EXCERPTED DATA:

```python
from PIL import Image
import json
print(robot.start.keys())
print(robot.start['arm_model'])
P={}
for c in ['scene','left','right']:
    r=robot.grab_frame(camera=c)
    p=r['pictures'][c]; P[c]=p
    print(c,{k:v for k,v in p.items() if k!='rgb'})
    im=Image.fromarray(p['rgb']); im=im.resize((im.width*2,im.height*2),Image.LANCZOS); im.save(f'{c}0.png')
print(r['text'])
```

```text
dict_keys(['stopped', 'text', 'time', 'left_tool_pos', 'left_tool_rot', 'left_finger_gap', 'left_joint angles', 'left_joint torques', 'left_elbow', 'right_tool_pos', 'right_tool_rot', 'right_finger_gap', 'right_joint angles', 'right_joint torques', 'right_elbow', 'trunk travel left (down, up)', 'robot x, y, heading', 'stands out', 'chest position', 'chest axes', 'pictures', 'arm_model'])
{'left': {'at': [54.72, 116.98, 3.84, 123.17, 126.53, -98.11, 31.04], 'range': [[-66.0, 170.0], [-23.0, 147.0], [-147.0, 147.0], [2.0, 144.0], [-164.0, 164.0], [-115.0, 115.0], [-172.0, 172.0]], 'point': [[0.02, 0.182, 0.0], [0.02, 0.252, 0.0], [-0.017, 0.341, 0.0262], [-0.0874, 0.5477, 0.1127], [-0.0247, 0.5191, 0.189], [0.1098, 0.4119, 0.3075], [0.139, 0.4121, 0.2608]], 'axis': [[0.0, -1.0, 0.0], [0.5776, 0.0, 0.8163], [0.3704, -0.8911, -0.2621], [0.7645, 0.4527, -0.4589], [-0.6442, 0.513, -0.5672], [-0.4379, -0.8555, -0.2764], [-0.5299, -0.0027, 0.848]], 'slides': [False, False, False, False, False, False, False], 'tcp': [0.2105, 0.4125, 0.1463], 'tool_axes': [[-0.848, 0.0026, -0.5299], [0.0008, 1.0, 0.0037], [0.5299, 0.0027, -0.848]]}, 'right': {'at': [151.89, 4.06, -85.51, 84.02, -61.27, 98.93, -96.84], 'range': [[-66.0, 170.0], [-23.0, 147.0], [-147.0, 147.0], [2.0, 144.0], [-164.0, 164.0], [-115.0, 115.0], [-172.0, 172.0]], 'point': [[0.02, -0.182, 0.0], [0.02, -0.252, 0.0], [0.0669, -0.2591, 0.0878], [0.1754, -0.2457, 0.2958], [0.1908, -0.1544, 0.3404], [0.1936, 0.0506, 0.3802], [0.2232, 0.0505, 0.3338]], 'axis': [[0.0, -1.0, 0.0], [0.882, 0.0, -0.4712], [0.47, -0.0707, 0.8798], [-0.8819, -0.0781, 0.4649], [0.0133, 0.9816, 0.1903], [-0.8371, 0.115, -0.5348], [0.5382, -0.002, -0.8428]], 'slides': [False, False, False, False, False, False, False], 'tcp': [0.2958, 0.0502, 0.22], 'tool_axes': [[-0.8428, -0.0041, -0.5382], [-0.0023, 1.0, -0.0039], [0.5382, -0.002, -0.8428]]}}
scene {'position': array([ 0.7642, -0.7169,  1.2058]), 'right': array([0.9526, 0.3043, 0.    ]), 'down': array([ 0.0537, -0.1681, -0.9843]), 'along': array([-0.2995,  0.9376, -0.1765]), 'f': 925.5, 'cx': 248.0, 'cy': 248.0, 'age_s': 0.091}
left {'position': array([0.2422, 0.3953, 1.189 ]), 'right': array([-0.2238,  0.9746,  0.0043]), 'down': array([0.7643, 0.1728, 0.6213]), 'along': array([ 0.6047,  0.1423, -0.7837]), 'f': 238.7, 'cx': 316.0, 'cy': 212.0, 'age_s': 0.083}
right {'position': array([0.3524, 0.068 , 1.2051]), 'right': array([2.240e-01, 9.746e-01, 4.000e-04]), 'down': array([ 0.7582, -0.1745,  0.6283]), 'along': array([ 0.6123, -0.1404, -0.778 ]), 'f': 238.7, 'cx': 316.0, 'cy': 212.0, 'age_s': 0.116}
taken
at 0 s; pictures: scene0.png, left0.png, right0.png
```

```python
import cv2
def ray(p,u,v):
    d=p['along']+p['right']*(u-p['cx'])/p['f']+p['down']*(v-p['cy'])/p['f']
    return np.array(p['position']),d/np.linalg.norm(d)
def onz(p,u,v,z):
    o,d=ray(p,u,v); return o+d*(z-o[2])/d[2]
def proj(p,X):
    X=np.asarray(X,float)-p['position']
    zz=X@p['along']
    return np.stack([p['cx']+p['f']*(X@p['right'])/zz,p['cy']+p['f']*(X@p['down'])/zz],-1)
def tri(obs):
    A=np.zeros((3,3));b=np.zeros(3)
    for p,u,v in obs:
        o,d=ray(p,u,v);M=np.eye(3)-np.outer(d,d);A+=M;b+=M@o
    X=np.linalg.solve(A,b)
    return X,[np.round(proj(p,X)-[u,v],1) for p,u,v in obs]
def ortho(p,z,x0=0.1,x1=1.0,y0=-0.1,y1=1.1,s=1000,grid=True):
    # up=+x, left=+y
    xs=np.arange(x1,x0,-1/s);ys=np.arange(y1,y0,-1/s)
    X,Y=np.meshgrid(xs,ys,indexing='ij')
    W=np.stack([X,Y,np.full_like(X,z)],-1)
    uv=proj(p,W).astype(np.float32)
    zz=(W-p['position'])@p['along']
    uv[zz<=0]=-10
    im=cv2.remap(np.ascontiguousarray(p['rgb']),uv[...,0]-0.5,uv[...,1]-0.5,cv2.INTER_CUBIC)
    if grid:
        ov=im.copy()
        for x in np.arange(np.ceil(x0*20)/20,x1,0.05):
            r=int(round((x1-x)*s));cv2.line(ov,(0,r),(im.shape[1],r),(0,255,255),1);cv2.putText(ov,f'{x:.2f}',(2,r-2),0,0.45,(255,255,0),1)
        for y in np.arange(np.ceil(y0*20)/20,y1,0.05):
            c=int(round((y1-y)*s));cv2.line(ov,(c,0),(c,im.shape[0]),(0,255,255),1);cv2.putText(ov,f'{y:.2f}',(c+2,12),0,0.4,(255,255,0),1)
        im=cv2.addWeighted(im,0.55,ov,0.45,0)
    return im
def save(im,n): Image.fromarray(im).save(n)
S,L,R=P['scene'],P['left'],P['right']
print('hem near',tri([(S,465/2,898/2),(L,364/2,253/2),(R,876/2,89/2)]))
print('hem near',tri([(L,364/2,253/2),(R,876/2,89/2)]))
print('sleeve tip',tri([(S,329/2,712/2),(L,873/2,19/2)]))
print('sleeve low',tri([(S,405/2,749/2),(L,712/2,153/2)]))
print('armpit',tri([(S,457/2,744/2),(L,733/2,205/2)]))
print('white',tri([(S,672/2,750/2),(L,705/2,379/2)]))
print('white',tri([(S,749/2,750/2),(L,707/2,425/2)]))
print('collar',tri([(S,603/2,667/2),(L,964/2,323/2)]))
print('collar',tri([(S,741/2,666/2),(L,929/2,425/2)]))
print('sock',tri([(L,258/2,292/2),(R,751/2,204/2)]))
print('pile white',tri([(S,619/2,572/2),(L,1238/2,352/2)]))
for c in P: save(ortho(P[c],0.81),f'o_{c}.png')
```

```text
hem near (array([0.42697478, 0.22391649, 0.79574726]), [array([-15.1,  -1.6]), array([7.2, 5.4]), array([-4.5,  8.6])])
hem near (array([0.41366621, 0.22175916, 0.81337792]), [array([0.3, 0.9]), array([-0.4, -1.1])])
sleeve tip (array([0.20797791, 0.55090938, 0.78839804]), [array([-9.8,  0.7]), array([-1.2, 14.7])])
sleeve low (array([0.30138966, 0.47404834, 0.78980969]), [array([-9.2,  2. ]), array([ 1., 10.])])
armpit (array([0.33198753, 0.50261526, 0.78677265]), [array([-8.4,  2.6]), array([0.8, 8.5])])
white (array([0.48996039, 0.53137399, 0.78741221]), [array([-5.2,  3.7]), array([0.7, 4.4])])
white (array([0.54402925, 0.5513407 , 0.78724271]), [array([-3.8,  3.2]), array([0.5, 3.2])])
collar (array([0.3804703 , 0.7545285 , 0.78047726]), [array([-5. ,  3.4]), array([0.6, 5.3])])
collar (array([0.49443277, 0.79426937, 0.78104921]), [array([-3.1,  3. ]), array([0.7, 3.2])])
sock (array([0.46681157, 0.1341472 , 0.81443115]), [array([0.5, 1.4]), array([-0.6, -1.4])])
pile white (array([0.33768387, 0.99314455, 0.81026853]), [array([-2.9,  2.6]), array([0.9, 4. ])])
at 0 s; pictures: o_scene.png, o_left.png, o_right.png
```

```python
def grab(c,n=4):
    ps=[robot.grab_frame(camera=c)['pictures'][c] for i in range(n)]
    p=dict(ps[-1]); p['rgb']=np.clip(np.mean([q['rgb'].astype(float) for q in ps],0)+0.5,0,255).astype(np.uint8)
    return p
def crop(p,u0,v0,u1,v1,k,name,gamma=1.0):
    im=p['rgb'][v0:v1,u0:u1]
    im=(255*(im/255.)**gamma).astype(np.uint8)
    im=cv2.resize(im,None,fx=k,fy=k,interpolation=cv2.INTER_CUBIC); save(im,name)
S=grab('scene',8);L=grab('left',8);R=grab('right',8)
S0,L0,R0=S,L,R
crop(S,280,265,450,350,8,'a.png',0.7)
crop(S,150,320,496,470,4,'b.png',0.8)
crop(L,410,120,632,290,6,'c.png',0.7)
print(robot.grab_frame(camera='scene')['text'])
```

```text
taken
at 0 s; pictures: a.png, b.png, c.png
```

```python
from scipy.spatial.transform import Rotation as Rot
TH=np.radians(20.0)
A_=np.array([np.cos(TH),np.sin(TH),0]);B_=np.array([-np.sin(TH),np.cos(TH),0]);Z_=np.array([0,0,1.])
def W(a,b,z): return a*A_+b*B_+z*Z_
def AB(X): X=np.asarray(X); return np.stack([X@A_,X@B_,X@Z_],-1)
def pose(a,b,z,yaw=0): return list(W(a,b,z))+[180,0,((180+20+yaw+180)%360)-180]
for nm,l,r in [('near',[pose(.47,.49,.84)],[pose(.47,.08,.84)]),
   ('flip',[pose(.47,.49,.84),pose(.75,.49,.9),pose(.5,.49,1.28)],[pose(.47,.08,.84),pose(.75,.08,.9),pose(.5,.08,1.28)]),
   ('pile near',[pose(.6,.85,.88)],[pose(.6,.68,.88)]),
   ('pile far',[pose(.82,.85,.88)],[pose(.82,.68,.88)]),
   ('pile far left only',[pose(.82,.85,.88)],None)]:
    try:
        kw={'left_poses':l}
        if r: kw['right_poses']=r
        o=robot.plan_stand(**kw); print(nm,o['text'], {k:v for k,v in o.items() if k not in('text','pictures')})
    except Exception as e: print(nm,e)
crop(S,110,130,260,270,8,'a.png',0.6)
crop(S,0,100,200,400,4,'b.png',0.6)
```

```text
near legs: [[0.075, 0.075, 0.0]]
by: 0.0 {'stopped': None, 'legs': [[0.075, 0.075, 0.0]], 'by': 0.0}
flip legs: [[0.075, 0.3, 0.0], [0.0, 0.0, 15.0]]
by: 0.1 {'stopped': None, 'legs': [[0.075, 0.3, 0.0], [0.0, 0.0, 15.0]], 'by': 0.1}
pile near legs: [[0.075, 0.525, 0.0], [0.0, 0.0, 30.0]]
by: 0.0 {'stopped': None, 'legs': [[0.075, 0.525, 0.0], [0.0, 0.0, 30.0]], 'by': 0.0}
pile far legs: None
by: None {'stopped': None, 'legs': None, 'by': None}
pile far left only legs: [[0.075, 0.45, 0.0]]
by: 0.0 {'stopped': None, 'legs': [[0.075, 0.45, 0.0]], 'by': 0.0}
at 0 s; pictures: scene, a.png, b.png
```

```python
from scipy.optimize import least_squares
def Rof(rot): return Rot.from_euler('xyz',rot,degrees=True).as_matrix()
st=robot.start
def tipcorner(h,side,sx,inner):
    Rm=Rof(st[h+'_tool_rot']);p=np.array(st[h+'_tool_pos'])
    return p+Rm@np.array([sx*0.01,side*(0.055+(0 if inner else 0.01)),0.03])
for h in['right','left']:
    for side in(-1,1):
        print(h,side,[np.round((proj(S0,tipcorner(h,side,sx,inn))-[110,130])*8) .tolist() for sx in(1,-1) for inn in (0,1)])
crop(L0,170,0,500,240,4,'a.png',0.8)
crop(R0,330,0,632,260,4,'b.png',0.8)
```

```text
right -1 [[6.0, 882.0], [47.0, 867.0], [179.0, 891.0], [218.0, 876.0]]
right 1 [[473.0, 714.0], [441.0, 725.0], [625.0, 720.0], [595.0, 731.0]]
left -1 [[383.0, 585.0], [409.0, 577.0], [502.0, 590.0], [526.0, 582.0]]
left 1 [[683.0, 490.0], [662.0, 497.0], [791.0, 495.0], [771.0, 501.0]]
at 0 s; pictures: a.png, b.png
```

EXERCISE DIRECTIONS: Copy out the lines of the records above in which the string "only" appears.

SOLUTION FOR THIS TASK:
   ('pile far left only',[pose(.82,.85,.88)],None)]:
pile far left only legs: [[0.075, 0.45, 0.0]]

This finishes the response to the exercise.